In the conditions of example 1, using the same load, except that the oxidation of 1-propionyl 4-ethylbenzene is carried out at a temperature of 75-80°C for 3 minutes After all described in example 1 procedures obtain 6.1 g of the target 1-acetyl-4-propenylbenzene (yield 33%, counting on taken ethylbenzene).
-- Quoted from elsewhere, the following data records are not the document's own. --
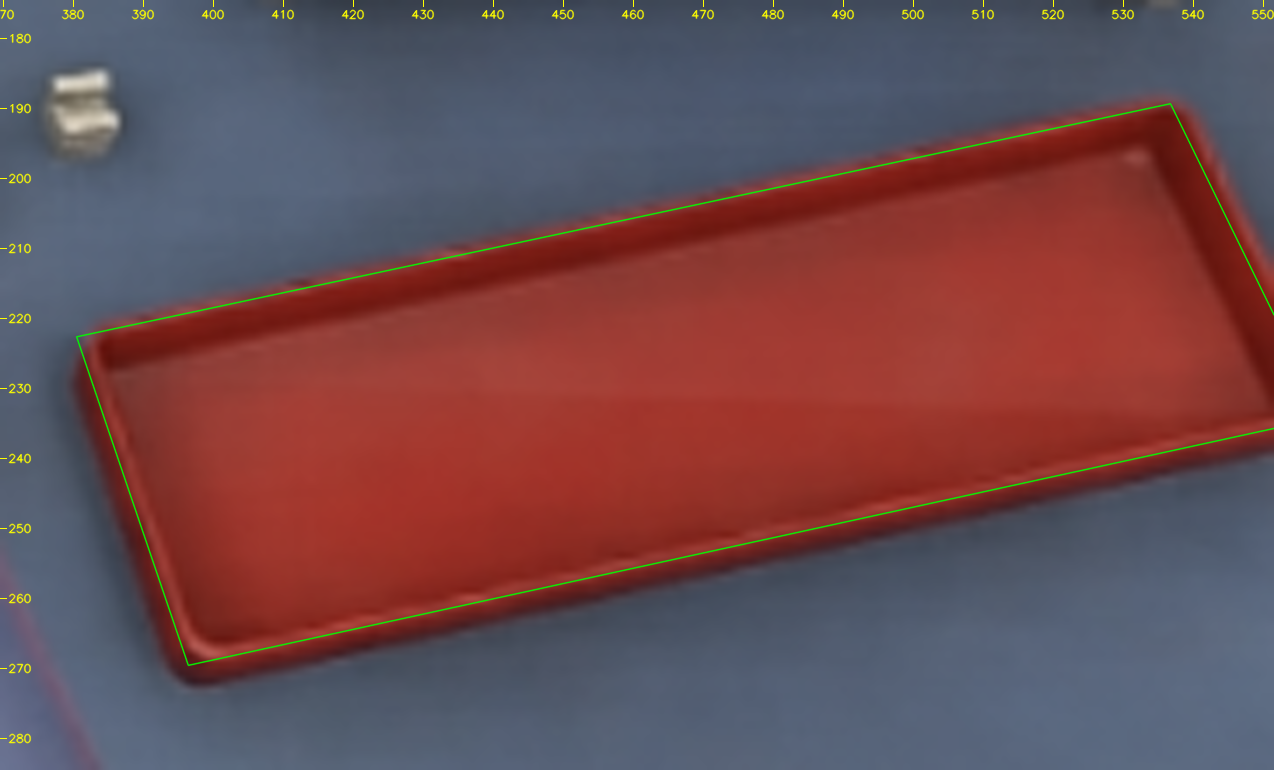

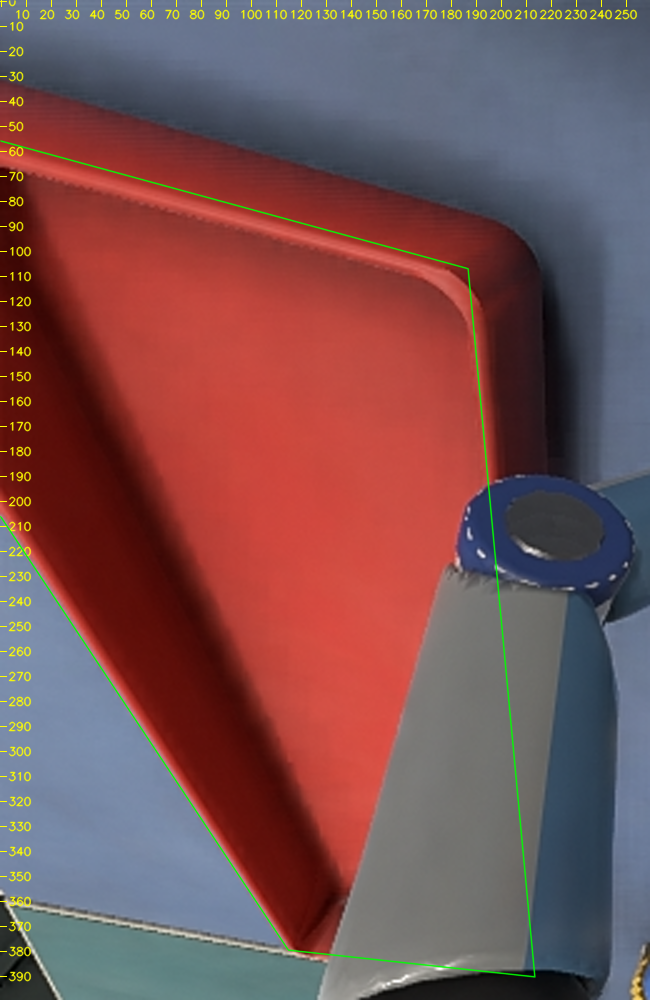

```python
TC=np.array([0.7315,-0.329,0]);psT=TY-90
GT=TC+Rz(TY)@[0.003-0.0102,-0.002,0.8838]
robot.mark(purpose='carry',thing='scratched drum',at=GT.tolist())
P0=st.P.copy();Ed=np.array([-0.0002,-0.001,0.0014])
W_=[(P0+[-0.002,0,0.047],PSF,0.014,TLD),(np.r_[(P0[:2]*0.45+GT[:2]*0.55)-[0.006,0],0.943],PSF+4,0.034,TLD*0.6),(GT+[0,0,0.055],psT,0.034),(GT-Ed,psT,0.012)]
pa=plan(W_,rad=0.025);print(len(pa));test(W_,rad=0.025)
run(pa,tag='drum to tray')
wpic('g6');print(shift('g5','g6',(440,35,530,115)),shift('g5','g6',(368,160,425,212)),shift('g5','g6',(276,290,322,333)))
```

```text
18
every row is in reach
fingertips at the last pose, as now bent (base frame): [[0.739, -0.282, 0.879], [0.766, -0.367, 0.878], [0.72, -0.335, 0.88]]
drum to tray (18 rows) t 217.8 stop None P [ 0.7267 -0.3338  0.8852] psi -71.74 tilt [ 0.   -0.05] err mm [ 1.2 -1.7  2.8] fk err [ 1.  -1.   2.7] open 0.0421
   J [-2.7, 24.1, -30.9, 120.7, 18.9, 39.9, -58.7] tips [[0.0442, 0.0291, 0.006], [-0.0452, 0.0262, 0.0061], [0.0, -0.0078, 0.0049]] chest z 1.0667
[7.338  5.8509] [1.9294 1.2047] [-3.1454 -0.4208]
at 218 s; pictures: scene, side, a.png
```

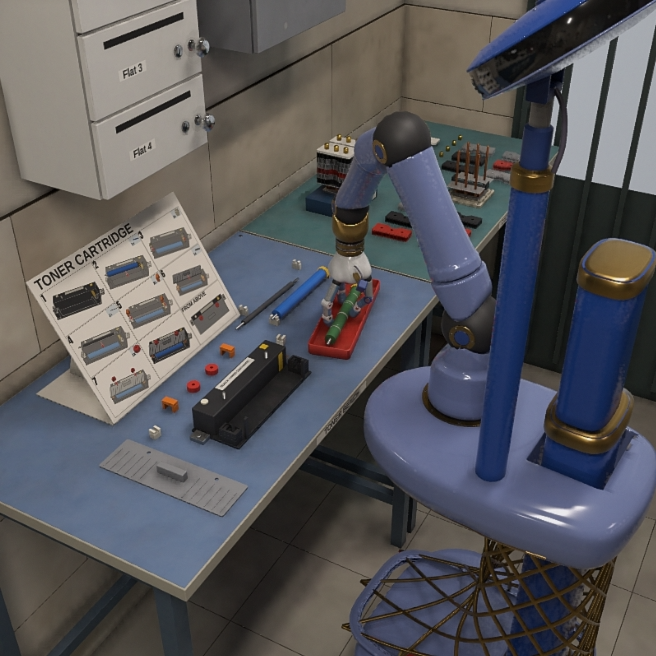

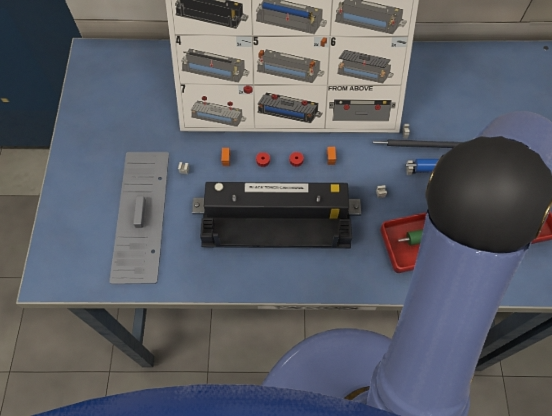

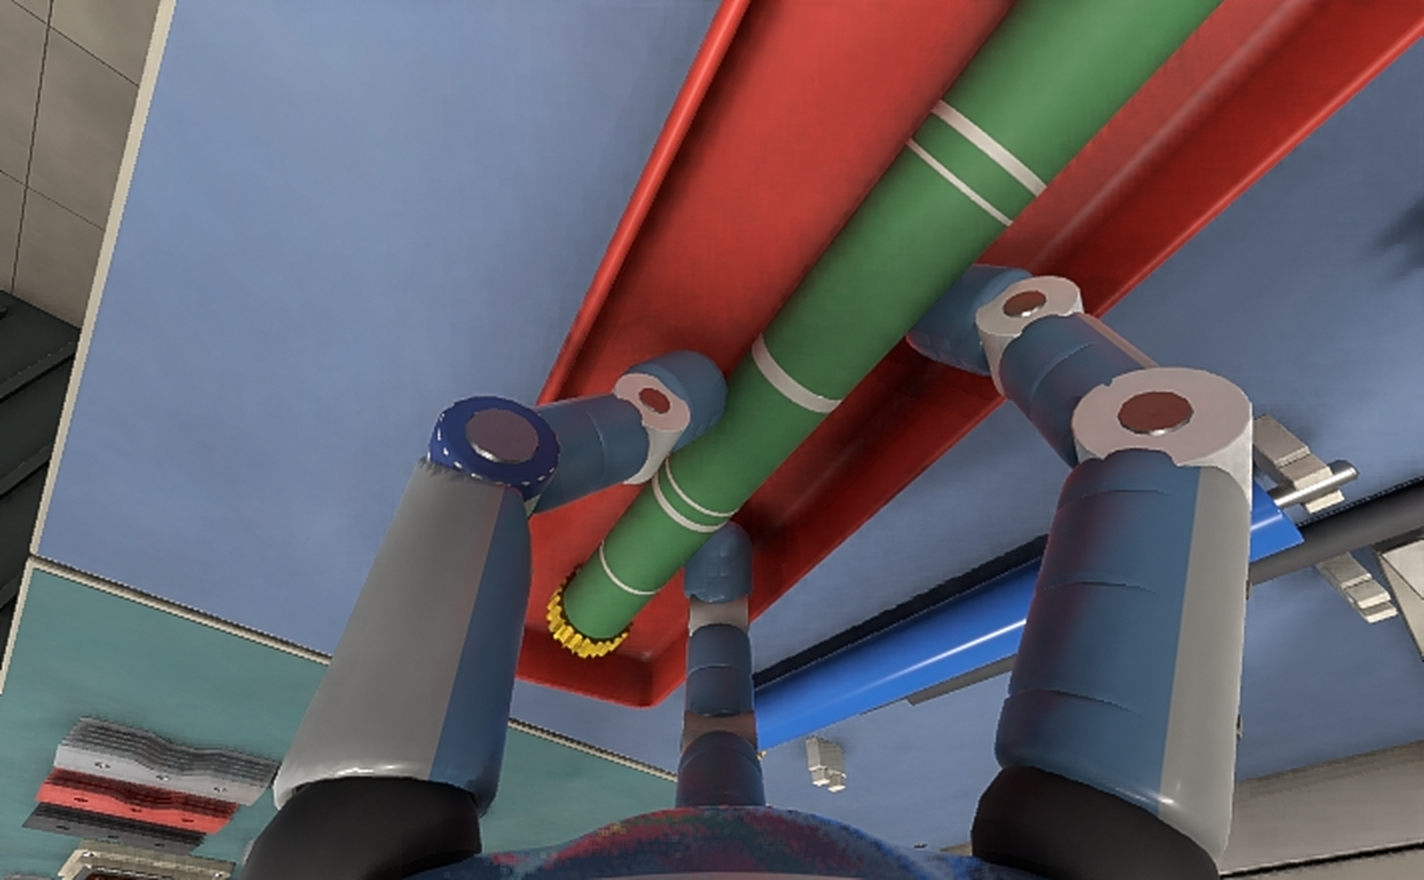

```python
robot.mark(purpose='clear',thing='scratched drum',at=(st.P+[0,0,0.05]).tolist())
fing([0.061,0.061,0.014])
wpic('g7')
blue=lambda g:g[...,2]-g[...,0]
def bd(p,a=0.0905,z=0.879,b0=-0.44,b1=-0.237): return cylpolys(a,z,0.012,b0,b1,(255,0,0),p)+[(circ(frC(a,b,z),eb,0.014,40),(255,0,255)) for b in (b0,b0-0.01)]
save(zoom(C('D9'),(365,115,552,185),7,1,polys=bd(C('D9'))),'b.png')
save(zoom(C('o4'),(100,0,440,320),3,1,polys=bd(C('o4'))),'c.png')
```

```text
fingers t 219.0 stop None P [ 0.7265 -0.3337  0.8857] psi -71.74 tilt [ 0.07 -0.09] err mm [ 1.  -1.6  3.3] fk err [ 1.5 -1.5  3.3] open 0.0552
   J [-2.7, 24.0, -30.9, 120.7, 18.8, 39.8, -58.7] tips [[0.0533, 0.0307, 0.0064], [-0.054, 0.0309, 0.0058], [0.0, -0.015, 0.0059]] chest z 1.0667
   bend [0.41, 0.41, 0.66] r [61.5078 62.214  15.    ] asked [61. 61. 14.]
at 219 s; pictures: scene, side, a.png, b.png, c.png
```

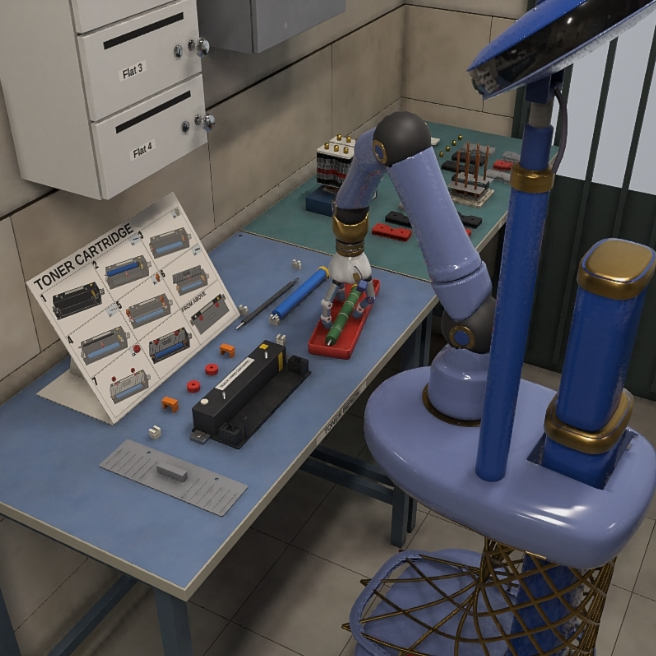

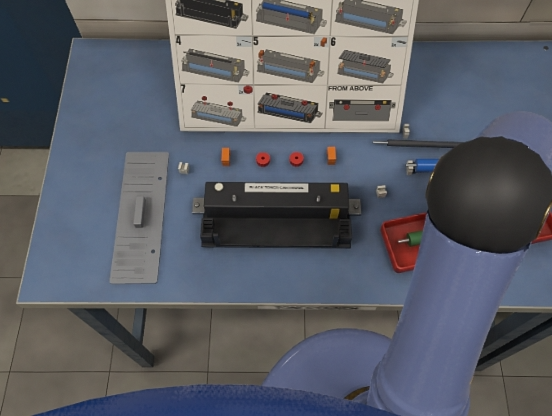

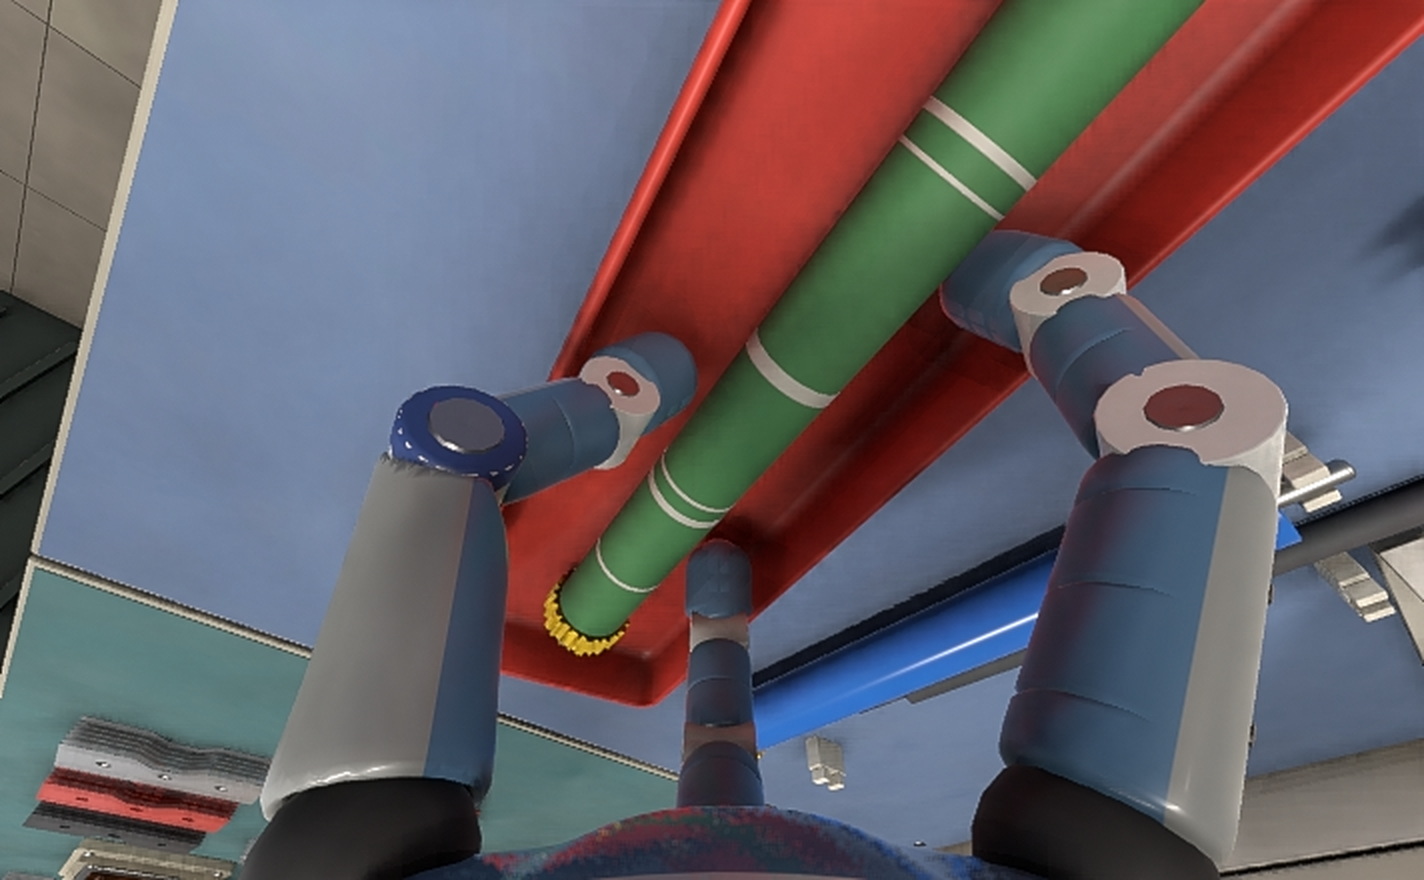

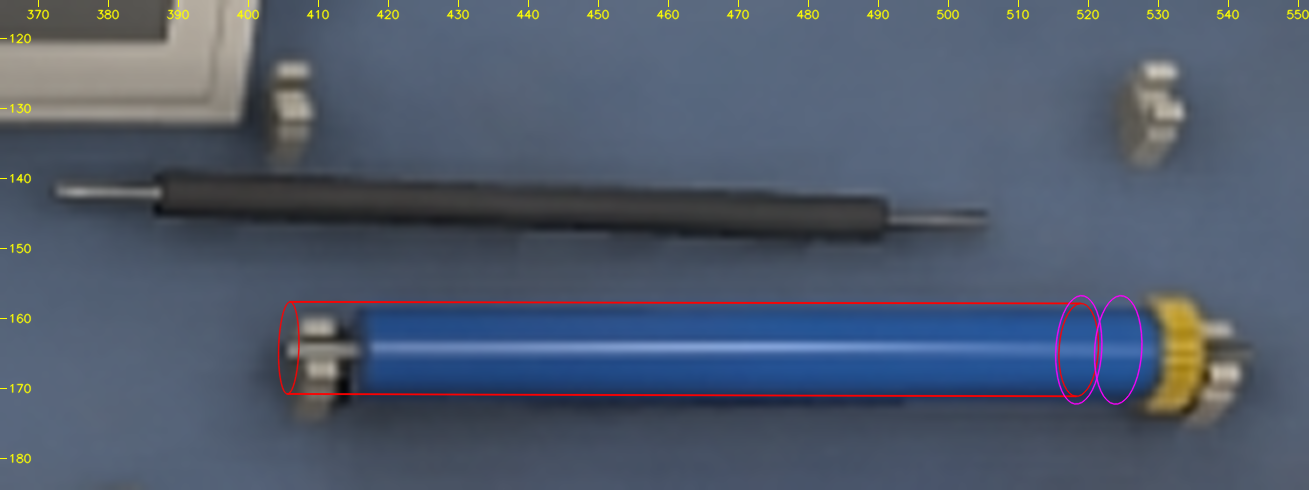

1. The way to obtain 1-acetyl-4-propenylbenzene 4-EtCOC₆H₄COMe from the causesa fact, as source use propionate and ethylbenzene in the environment of organic solvent, the reaction is carried out in the presence of anhydrous aluminum chloride at a temperature of 25-40°C for 20-60 min, with the formation of the intermediate product 1-propionyl 4-ethylbenzene, which is being allocated and then oxidized with potassium permanganate in aqueous solution magnesium nitrate at a temperature of 65-80°C for 3-5 h, forms a target product; selection last conducted by extraction with toluene, followed by recrystallization from n-hexane or petroleum ether.

2. The method according to claim 1, characterized in that the source components are taken in a molar ratio of ethylbenzene:propionate:aluminium chloride anhydrous, equal(0,5-1,5):(0,5-1,5):(1-2,5) (preferably 1:1:1.5) and concentrations of reagents of 0.5-1.5, 0.5 to 1.5, 1-2,5 mol/l, respectively (preferably 1.1 and 1.5 mol/l), and the oxidation of 1-propionyl 4-ethylbenzene is carried out at a molar ratio of reagents 1-propionyl 4-ethylbenzene:permanganate of potassium nitrate magnesium shestibalny=(0,5-1,5):(0,5-1,5):(0,5-1,5) (preferably 1:1.1:1) and concentration of 1-propionyl 4-ethylbenzene and nitrate magnesium setevogo 0.3 to 0.4, 0.3 to 0.5 mol/l, respectively (preferably of 0.35 and 0.39 mol/l).

3. The method according to claim 1, characterized in that the organic solvents used benzene and dichloromethane.

4. The method according to claim 1, ex is different, however, what is the maximum yield of 1-acetyl-4-propenylbenzene is achieved by observing the following order of process: to a solution of propionitrile and anhydrous aluminium chloride in dichloromethane add ethylbenzene.